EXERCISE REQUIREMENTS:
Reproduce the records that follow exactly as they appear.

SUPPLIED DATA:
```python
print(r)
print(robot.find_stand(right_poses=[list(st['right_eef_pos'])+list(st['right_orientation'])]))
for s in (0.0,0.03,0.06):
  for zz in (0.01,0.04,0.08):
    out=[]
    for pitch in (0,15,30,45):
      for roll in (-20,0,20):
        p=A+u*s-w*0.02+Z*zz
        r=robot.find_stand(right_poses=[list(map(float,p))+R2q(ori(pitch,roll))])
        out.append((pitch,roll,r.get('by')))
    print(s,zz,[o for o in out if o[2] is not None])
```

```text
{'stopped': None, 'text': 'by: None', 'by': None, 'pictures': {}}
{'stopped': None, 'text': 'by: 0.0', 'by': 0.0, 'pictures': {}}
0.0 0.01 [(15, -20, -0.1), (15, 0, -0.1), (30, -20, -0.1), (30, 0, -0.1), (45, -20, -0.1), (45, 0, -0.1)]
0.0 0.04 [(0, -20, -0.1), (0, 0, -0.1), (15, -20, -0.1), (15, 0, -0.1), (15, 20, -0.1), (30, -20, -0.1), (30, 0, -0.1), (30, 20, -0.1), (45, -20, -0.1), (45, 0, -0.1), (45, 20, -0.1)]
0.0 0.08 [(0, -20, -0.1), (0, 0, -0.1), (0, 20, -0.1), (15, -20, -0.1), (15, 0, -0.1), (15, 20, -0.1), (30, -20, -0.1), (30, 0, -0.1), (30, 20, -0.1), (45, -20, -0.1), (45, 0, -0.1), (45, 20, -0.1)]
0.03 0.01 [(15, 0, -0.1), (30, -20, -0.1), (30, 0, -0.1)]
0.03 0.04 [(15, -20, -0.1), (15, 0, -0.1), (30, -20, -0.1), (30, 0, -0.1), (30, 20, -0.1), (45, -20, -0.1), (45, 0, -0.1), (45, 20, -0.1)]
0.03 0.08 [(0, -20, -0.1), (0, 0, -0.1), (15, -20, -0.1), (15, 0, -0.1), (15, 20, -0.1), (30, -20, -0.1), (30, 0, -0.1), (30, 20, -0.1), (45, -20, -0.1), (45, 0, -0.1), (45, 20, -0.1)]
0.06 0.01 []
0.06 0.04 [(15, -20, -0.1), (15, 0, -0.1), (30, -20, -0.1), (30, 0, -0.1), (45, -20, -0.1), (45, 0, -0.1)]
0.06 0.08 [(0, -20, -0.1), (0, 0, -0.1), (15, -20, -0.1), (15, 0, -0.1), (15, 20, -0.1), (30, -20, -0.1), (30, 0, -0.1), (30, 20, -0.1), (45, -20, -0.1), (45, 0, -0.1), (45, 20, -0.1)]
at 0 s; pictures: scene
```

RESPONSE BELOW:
```python
print(r)
print(robot.find_stand(right_poses=[list(st['right_eef_pos'])+list(st['right_orientation'])]))
for s in (0.0,0.03,0.06):
  for zz in (0.01,0.04,0.08):
    out=[]
    for pitch in (0,15,30,45):
      for roll in (-20,0,20):
        p=A+u*s-w*0.02+Z*zz
        r=robot.find_stand(right_poses=[list(map(float,p))+R2q(ori(pitch,roll))])
        out.append((pitch,roll,r.get('by')))
    print(s,zz,[o for o in out if o[2] is not None])
```

```text
{'stopped': None, 'text': 'by: None', 'by': None, 'pictures': {}}
{'stopped': None, 'text': 'by: 0.0', 'by': 0.0, 'pictures': {}}
0.0 0.01 [(15, -20, -0.1), (15, 0, -0.1), (30, -20, -0.1), (30, 0, -0.1), (45, -20, -0.1), (45, 0, -0.1)]
0.0 0.04 [(0, -20, -0.1), (0, 0, -0.1), (15, -20, -0.1), (15, 0, -0.1), (15, 20, -0.1), (30, -20, -0.1), (30, 0, -0.1), (30, 20, -0.1), (45, -20, -0.1), (45, 0, -0.1), (45, 20, -0.1)]
0.0 0.08 [(0, -20, -0.1), (0, 0, -0.1), (0, 20, -0.1), (15, -20, -0.1), (15, 0, -0.1), (15, 20, -0.1), (30, -20, -0.1), (30, 0, -0.1), (30, 20, -0.1), (45, -20, -0.1), (45, 0, -0.1), (45, 20, -0.1)]
0.03 0.01 [(15, 0, -0.1), (30, -20, -0.1), (30, 0, -0.1)]
0.03 0.04 [(15, -20, -0.1), (15, 0, -0.1), (30, -20, -0.1), (30, 0, -0.1), (30, 20, -0.1), (45, -20, -0.1), (45, 0, -0.1), (45, 20, -0.1)]
0.03 0.08 [(0, -20, -0.1), (0, 0, -0.1), (15, -20, -0.1), (15, 0, -0.1), (15, 20, -0.1), (30, -20, -0.1), (30, 0, -0.1), (30, 20, -0.1), (45, -20, -0.1), (45, 0, -0.1), (45, 20, -0.1)]
0.06 0.01 []
0.06 0.04 [(15, -20, -0.1), (15, 0, -0.1), (30, -20, -0.1), (30, 0, -0.1), (45, -20, -0.1), (45, 0, -0.1)]
0.06 0.08 [(0, -20, -0.1), (0, 0, -0.1), (15, -20, -0.1), (15, 0, -0.1), (15, 20, -0.1), (30, -20, -0.1), (30, 0, -0.1), (30, 20, -0.1), (45, -20, -0.1), (45, 0, -0.1), (45, 20, -0.1)]
at 0 s; pictures: scene
```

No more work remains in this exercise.